Processo de solicitação, avaliação de risco e exceções

Para impedir o surgimento de iniciativas paralelas sem controle institucional, a política deve prescrever o fluxo exato para homologação de novos casos de uso. Esse processo se inicia com o registro da demanda pela equipe interessada, contendo a finalidade pretendida, os tipos de dados processados e os fornecedores envolvidos.

Quando um requisito de negócio não se enquadrar nas regras padrão, a política precisa prever um rito formal de exceção. A exceção não deve ser concedida de forma verbal ou genérica: exige delimitação temporal, assinatura da liderança responsável pelo risco associado e imposição de controles compensatórios documentados, como anonimização prévia de entradas ou isolamento de rede.

  • Formulário padronizado de solicitação com descrição do caso de uso e volume de dados.
  • Avaliação preliminar de impacto à privacidade e à segurança cibernética.
  • Definição formal de controles compensatórios para aprovações condicionadas.
  • Registro da exceção em repositório central com data obrigatória de expiração e reavaliação.

Gestão de evidências, auditoria e revisão periódica

A validade prática de uma política repousa na capacidade da organização de comprovar que suas cláusulas são cumpridas. Isso demanda a geração e custódia de evidências de conformidade, incluindo termos de ciência assinados por colaboradores, registros de auditoria das ferramentas homologadas, relatórios de teste de modelos e pareceres jurídicos emitidos durante as avaliações de risco.

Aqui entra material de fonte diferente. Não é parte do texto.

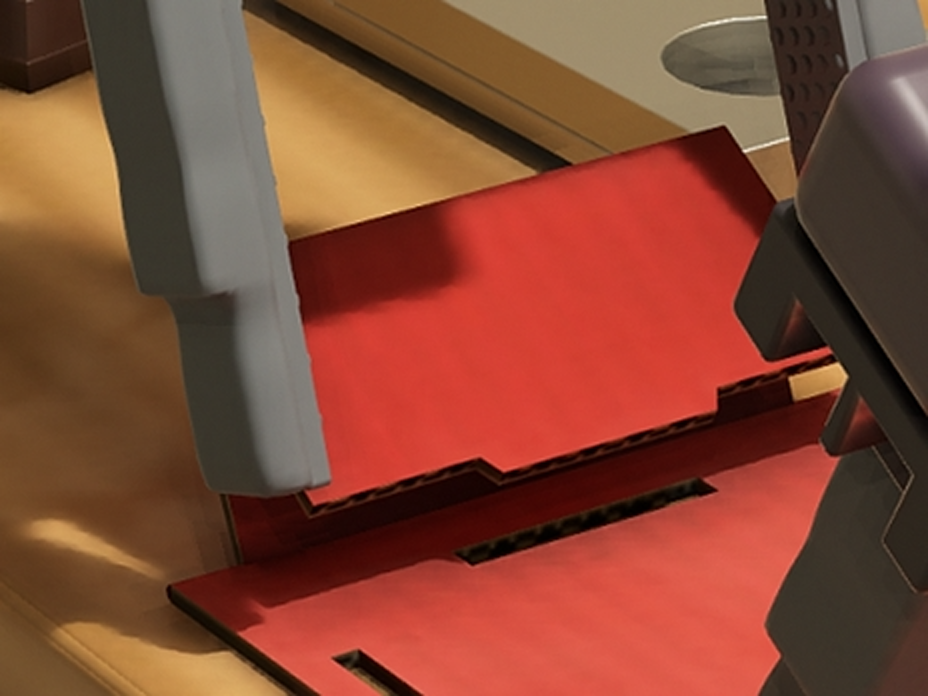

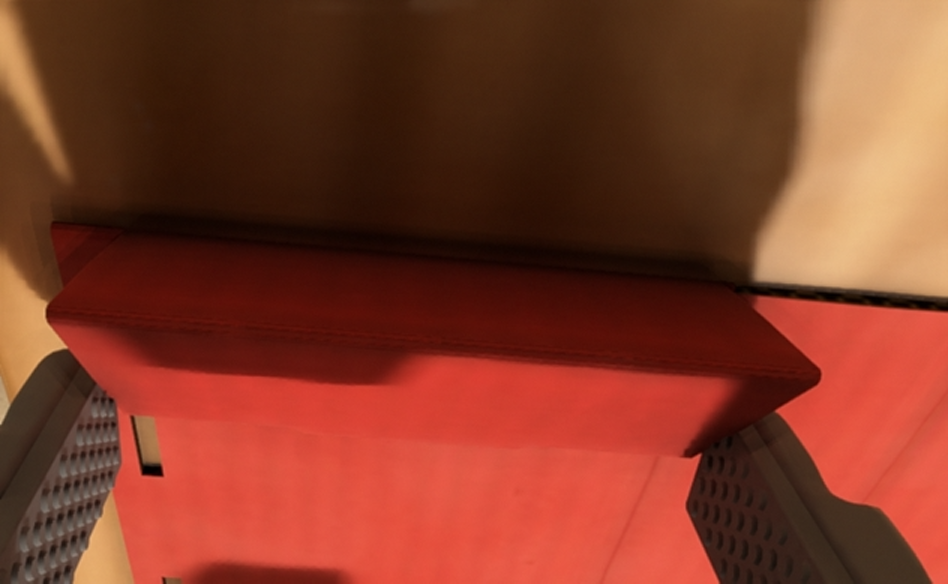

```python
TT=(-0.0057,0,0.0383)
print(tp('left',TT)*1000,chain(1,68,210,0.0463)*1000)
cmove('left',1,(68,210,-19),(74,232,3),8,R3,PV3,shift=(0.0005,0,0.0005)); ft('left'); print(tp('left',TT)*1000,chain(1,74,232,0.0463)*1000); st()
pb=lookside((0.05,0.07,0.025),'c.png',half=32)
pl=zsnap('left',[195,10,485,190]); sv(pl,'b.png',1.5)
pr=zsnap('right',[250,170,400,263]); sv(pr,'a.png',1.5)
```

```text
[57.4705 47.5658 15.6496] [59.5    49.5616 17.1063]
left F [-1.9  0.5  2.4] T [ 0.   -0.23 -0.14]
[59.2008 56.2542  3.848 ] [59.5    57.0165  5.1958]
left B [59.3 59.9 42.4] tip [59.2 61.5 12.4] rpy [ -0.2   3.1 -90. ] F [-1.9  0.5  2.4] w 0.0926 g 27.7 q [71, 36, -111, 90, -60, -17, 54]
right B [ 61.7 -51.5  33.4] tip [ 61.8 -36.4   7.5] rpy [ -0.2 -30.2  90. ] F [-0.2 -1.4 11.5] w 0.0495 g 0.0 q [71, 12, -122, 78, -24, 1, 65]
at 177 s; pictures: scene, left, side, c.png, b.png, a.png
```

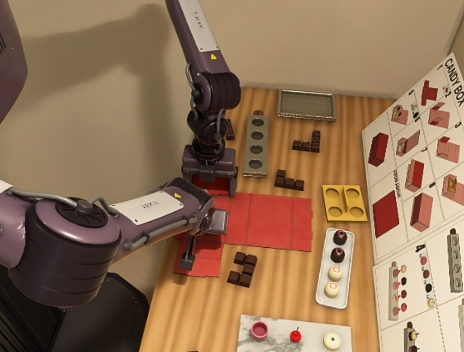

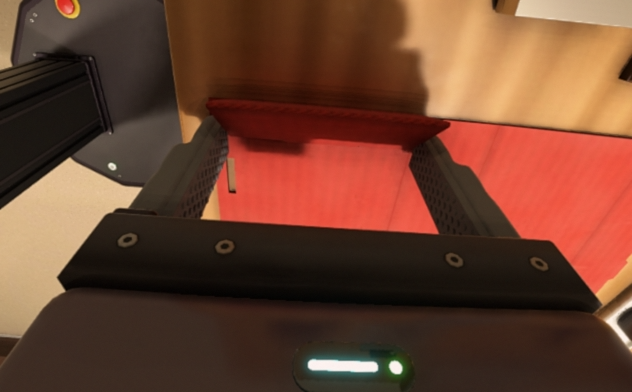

O documento deve ter vigência condicionada a revisões programadas e a gatilhos conjunturais. Alterações nos termos de serviço de plataformas contratadas, incidentes de segurança cibernética relevantes, novas diretrizes de órgãos reguladores ou a evolução da legislação nacional sobre inteligência artificial tornam mandatória a atualização antecipada da política.

Perguntas frequentes

Qual é a relação entre a política de uso de IA e a LGPD?

A política de uso de IA materializa os princípios da LGPD na operação cotidiana com algoritmos. Ela define quais bases legais autorizam o tratamento de dados pessoais em sistemas preditivos ou generativos, prevê medidas de minimização e garante que o titular possa requisitar revisão humana em decisões tomadas com apoio tecnológico.

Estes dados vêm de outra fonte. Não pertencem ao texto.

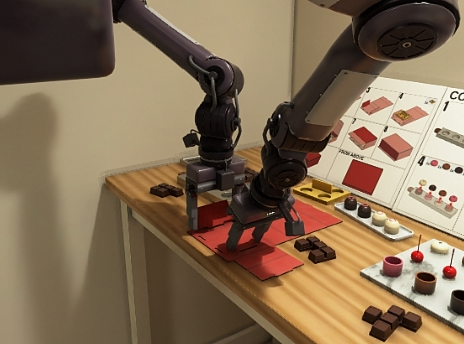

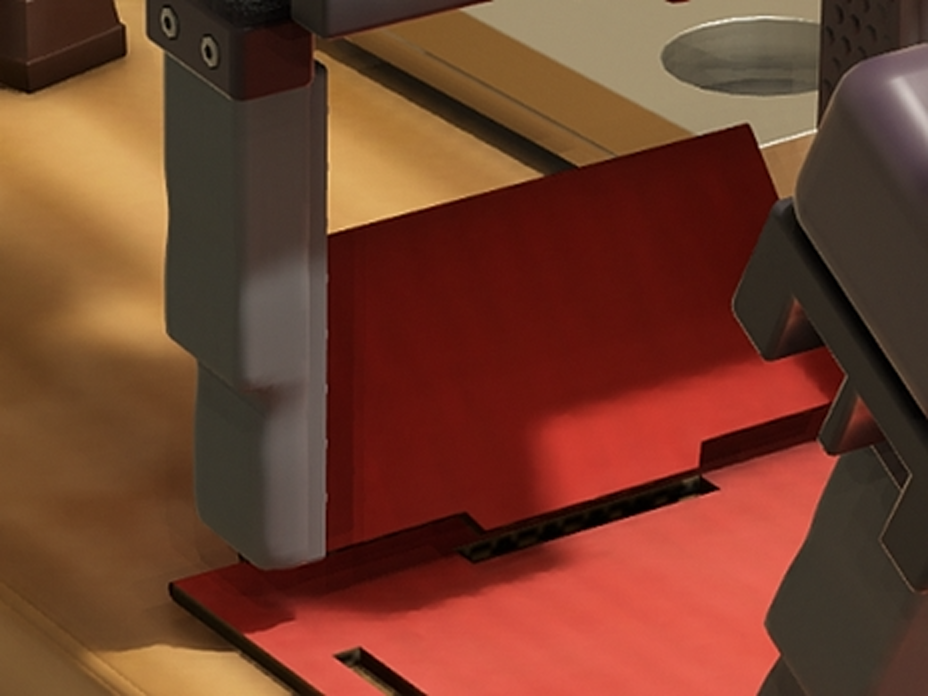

Como a política deve tratar ferramentas gratuitas ou públicas de IA?

A política deve estabelecer que termos de uso gratuitos que utilizem os dados de entrada para retreinamento de modelos são incompatíveis com o tráfego de dados corporativos ou confidenciais. Recomenda-se vedar o envio de qualquer informação interna a essas versões ou restringir o acesso apenas a soluções contratadas sob termos de confidencialidade empresarial.

Quem deve assinar ou aprovar uma exceção às regras da política?

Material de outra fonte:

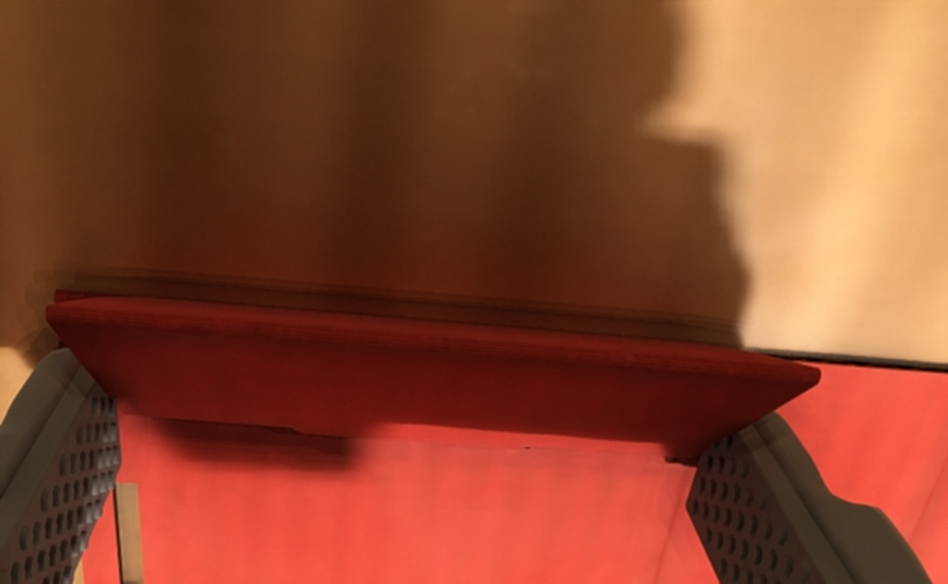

A concessão de exceções deve exigir a assinatura conjunta do gestor da área demandante, que assume o risco do processo de negócio, e de uma autoridade técnica ou jurídica, como o Encarregado de Proteção de Dados ou o Diretor de Segurança da Informação. O registro precisa ficar formalizado em sistema de governança.

Com que frequência a política de uso de IA deve ser atualizada?

O documento deve prever um ciclo regular de revisão anual, além de revisões extraordinárias acionadas por marcos externos ou internos. Esses gatilhos incluem mudanças substanciais em legislações aplicáveis, adoção de novas arquiteturas de IA pela empresa ou identificação de falhas e incidentes durante auditorias internas.